Когда-то в Бергхофе собирались тесным кружком — человек двадцать — и веселились как могли. Теперь по залам расхаживали известные политики, аристократы, подобные принцу Гессе или принцессе Стефании, увлеченной политикой и Адольфом, или актрисы, вроде венгерки Марики Рокк, неуравновешенной Маргарет Слезак или гордячки Ольги Чеховой. Обе не сводили с Гитлера глаз. Вообще, дамы сегодня как сговорились, готовясь к атаке на неприступный бастион — Адольфа Гитлера, который, по их мнению, должен был (да просто обязан!!!) остановить, наконец, свой выбор на одной из достойных.

Бедная Ева тихой мышкой жалась к доброй фрау Гесс и вечно беременной Герде Борман, но Юнити отнюдь не собиралась уступать и пяди завоеванных ею позиций. Ее не беспокоили происки глупых актрис или одиозных аристократок; ее раздражал сам Адольф. За час до выхода он неожиданно зашел к ней в комнату, когда она еще была не одета, уселся в кресло у нее за спиной и четверть часа наблюдал, как она примеривает бриллианты.

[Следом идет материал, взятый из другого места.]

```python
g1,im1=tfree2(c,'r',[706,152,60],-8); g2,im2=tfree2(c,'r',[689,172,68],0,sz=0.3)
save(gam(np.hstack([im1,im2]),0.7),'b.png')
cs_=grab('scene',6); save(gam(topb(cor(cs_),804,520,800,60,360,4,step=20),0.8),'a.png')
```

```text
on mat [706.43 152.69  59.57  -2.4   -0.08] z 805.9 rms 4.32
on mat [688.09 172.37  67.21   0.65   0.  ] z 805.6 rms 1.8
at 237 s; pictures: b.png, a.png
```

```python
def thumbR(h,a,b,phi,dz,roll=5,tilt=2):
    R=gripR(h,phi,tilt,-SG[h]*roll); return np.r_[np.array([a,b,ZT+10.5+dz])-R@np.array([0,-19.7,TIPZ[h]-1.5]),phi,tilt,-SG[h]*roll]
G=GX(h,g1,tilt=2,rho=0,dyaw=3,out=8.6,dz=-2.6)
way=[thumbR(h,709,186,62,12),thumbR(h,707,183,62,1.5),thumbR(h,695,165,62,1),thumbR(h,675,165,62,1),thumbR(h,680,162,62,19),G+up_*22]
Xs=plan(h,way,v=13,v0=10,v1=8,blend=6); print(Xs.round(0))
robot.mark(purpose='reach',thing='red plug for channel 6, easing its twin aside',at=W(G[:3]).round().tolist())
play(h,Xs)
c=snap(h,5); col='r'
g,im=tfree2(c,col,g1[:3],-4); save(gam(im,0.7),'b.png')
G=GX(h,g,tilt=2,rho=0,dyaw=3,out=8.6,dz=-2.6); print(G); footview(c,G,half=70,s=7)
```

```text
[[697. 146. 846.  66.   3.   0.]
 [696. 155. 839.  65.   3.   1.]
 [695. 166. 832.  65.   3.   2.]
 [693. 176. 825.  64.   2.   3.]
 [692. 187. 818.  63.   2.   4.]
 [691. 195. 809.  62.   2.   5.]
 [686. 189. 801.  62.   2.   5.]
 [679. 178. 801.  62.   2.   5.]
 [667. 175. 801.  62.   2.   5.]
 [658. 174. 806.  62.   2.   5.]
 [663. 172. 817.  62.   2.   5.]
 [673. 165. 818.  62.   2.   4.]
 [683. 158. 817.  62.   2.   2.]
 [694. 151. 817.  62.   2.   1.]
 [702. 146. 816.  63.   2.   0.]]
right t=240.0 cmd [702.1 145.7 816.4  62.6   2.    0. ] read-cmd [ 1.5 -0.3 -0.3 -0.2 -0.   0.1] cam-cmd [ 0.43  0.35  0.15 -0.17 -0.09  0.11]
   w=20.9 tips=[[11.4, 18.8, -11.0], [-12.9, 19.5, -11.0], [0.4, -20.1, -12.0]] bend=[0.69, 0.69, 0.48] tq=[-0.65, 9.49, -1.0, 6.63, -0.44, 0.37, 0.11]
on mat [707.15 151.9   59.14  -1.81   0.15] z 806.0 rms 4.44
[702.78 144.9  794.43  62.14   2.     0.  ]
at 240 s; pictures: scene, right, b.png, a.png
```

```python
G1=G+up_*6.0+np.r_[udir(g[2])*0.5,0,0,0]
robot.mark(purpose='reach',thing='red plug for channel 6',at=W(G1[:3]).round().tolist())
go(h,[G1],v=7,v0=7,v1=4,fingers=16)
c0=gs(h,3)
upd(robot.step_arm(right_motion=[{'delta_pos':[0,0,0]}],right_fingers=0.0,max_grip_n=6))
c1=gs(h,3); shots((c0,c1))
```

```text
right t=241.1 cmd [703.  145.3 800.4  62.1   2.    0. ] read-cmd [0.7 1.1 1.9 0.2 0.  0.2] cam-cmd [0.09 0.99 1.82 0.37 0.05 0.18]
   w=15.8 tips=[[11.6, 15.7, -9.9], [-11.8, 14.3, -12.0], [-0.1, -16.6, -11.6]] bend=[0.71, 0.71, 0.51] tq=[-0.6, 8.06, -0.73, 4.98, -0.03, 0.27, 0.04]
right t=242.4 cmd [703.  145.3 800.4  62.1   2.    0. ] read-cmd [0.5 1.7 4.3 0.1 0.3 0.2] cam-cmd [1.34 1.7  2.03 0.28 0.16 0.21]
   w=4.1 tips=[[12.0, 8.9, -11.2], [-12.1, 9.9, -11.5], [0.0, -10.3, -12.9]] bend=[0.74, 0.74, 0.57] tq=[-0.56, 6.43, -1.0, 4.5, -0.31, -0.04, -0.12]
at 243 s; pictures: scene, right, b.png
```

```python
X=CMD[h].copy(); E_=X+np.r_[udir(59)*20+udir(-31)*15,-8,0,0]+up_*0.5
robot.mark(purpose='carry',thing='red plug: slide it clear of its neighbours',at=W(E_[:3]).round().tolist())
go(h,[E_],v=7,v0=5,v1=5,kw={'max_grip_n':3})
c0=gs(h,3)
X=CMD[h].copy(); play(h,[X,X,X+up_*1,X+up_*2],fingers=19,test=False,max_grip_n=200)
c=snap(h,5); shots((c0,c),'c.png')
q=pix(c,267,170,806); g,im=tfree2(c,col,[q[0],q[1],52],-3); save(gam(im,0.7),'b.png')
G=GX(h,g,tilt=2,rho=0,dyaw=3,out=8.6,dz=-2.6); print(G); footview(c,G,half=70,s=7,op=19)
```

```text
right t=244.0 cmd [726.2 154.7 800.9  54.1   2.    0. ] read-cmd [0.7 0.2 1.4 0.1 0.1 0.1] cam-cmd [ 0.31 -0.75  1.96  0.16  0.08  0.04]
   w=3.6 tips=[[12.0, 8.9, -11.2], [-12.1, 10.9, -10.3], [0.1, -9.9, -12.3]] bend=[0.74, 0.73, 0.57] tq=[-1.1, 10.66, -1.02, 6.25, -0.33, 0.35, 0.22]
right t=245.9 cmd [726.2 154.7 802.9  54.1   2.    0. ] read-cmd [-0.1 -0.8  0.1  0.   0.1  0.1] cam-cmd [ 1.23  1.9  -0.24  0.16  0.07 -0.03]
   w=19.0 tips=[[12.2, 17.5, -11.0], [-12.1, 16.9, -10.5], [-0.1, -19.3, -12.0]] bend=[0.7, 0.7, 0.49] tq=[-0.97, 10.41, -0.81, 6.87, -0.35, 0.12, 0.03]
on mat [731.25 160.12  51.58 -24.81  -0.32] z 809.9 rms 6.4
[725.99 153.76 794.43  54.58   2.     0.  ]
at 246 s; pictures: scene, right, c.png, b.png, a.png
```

— Ты можешь меня поцеловать, — наконец не выдержала Юнити.

Встал, подошел сзади, посмотрел в зеркало, перед которым она сидела, наклонился и поцеловал в шею.

вернуться

41

2 сентября 1939 года Макса Эрнста арестуют в Париже за немецкое происхождение. Он проведёт в лагере год. Его выпустят, но в мае 1940 арестуют снова. Нора, до конца преданная, любящая, не найдёт объяснения, не расслышит оправдания жестокой абсурдности бытия. Проведя ночь в одном из парижских скверов, мучительно вслушиваясь в свои «голоса», она успокоится, лишь когда они смолкнут в ней. Элеонора Карингтон сойдёт с ума.